Use the data in the following table, which lists survey results from high school drivers at least 16 years of age. Assume that subjects are randomly selected from those included in the table.
Drove When Drinking Alcohol?
\begin{tabular}{|l|c|c|}
\hline & Yes & No \\
\hline Texted While Driving & 693 & 3068 \\
\hline No Texting While Driving & 122 & 4210 \\
\hline
\end{tabular}
If four different high school drivers are randomly selected, find the probability that they all drove when drinking alcohol.
The probability that four randomly selected high school drivers all drove when drinking alcohol is (Round to six decimal places as needed.)

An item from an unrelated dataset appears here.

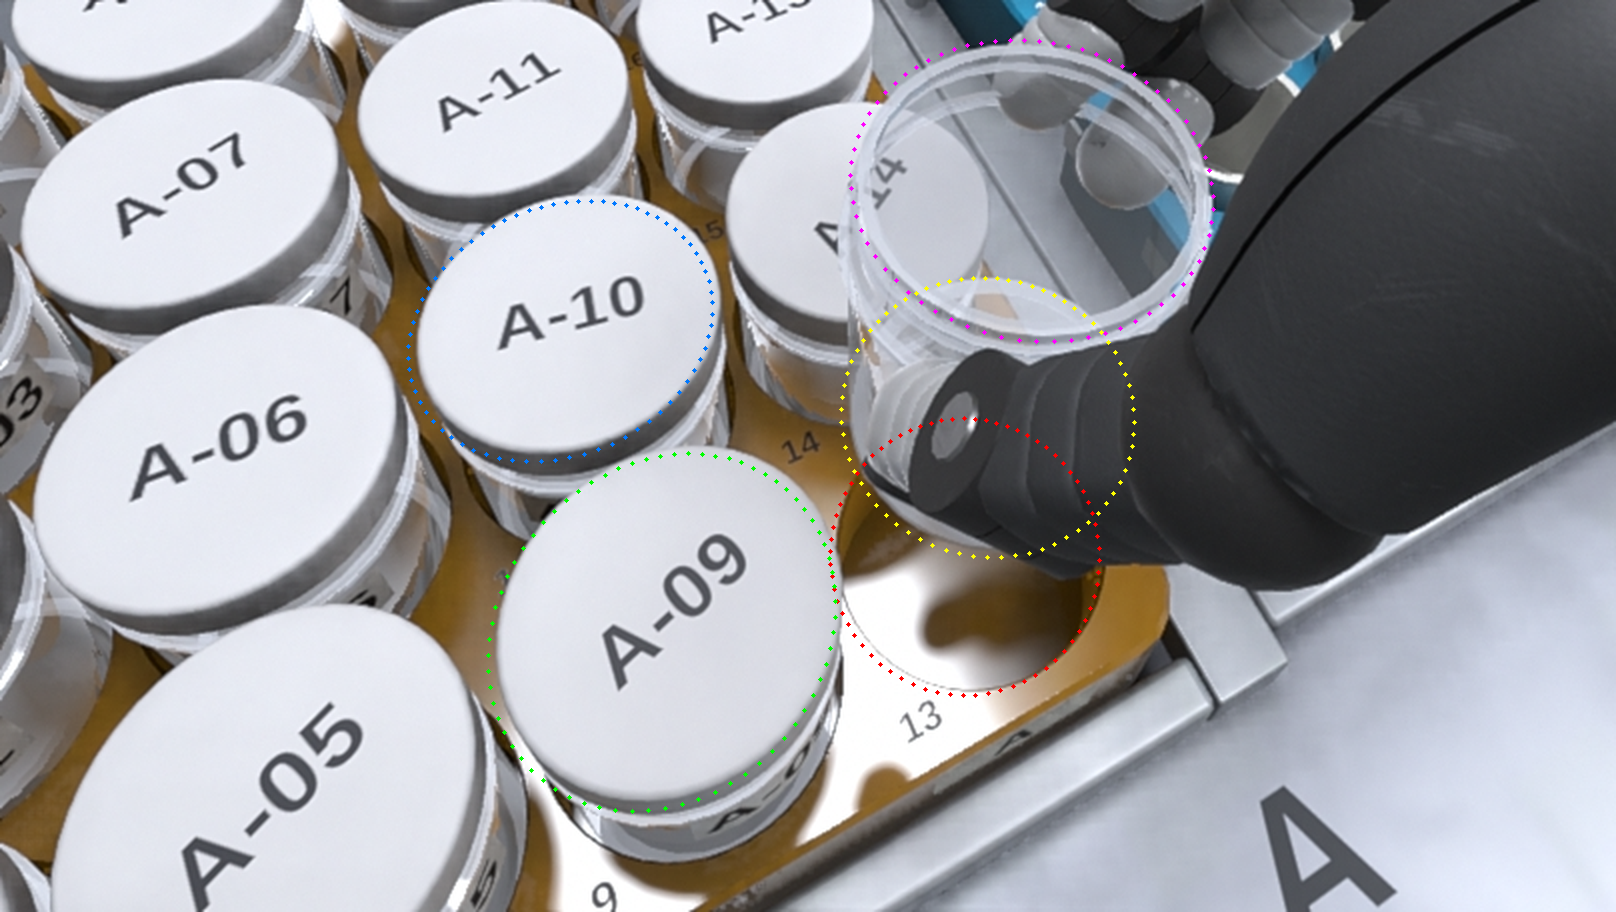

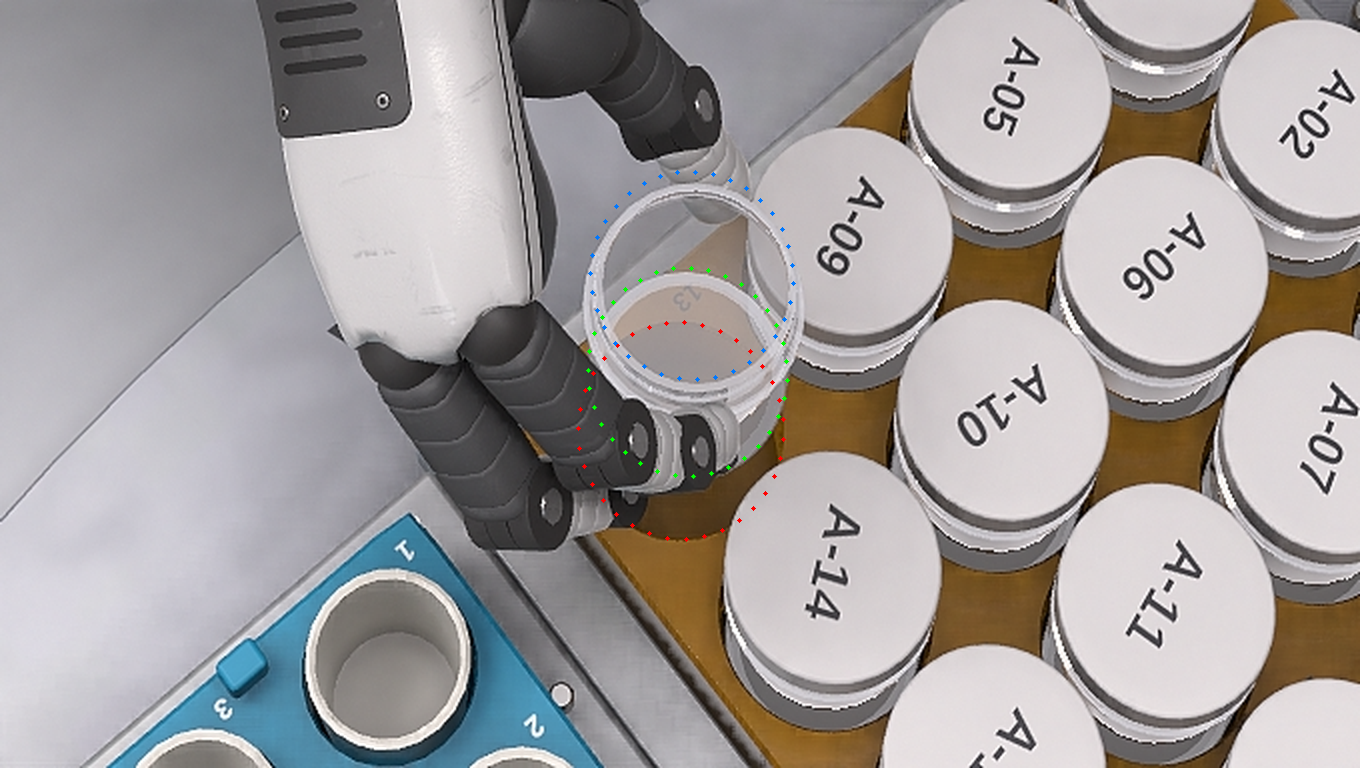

Step 1 ：First, calculate the total number of high school drivers surveyed by adding all the numbers in the table. The total number of drivers is \(693 + 3068 + 122 + 4210 = 8093\).

Step 2 ：Next, find the number of drivers who drove when drinking alcohol. This is the sum of the 'Yes' column, which is \(693 + 122 = 815\).

Step 3 ：Calculate the probability of a single driver having driven when drinking alcohol. This is the number of drivers who drove when drinking alcohol divided by the total number of drivers. The probability is \(\frac{815}{8093} \approx 0.1007043123687137\).

Step 4 ：Since we are selecting four drivers, and we are assuming that the selection of each driver is independent, the probability that all four drove when drinking alcohol is the product of the individual probabilities. Therefore, the probability is \((0.1007043123687137)^4 \approx 0.00010284715282701562\).

Step 5 ：Final Answer: The probability that four randomly selected high school drivers all drove when drinking alcohol is approximately \(\boxed{0.000103}\).